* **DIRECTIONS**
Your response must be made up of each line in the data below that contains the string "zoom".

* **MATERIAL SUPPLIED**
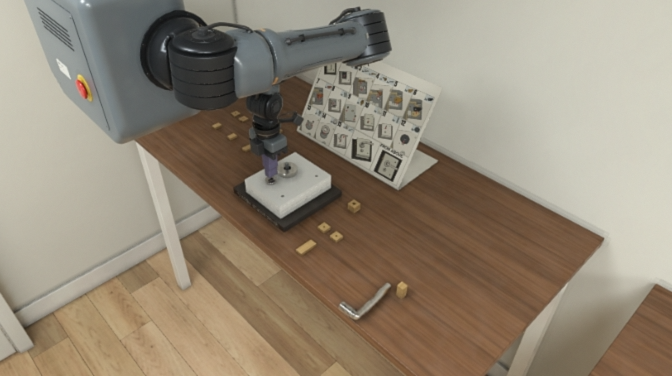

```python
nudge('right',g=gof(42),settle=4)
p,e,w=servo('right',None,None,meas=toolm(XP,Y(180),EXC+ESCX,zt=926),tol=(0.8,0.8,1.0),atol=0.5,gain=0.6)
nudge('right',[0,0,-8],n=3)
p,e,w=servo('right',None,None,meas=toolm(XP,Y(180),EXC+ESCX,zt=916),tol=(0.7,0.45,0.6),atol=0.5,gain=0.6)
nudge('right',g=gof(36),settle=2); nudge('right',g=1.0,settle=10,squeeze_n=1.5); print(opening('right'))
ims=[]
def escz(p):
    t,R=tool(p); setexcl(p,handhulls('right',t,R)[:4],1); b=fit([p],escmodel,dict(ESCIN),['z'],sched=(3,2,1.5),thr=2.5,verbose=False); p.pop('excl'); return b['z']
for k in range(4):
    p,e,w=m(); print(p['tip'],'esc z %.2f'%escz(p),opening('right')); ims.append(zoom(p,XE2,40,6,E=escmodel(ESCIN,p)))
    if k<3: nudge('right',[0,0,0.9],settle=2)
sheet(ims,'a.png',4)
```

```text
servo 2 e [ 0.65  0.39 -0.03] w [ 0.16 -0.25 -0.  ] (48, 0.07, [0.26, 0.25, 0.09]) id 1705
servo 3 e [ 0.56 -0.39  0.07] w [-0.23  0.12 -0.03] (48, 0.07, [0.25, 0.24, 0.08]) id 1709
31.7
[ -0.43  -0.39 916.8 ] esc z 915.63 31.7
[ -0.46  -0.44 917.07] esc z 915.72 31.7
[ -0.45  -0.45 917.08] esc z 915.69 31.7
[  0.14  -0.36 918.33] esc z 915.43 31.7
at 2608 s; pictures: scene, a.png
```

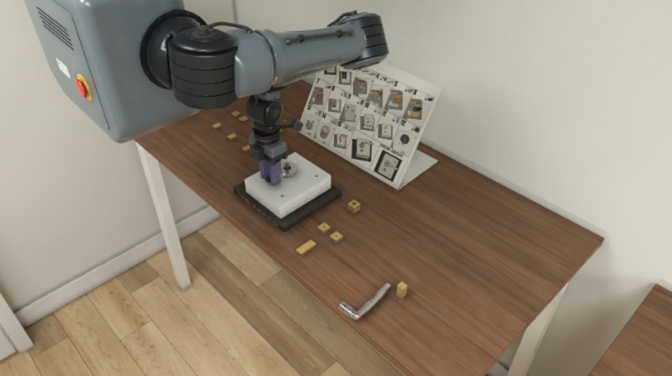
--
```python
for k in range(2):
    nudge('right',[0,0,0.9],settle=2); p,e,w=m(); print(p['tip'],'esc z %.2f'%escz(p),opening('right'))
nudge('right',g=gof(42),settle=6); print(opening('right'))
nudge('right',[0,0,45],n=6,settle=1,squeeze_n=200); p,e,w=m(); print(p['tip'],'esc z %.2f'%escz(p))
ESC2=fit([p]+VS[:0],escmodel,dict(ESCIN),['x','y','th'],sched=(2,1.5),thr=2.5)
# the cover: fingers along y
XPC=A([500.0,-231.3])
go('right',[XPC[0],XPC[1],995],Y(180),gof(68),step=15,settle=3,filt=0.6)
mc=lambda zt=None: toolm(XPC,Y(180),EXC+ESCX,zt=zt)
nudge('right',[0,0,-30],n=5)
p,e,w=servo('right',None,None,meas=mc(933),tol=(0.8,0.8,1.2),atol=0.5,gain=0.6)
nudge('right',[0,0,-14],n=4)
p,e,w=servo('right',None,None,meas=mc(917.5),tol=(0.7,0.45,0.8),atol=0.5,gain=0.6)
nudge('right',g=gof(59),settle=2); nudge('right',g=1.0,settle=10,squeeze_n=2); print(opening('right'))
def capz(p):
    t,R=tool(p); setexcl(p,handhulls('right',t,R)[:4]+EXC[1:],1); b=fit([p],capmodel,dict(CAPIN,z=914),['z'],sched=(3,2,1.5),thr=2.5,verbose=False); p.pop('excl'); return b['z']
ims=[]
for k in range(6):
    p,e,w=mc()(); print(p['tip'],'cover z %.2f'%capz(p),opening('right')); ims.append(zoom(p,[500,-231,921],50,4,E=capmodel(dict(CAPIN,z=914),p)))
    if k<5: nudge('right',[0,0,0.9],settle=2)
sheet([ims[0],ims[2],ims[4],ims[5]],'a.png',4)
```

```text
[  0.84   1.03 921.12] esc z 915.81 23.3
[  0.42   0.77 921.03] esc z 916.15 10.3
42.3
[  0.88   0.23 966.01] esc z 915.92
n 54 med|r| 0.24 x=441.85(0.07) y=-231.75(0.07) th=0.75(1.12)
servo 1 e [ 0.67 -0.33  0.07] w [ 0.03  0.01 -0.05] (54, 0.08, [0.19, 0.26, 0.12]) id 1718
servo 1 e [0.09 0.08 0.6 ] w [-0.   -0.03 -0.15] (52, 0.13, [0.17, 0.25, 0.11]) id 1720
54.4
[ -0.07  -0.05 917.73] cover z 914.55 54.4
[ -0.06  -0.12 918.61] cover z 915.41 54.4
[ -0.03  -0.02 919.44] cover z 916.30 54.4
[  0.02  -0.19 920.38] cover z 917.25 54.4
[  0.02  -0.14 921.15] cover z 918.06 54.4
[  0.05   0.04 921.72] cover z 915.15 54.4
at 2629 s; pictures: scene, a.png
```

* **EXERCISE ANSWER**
    p,e,w=m(); print(p['tip'],'esc z %.2f'%escz(p),opening('right')); ims.append(zoom(p,XE2,40,6,E=escmodel(ESCIN,p)))
    p,e,w=mc()(); print(p['tip'],'cover z %.2f'%capz(p),opening('right')); ims.append(zoom(p,[500,-231,921],50,4,E=capmodel(dict(CAPIN,z=914),p)))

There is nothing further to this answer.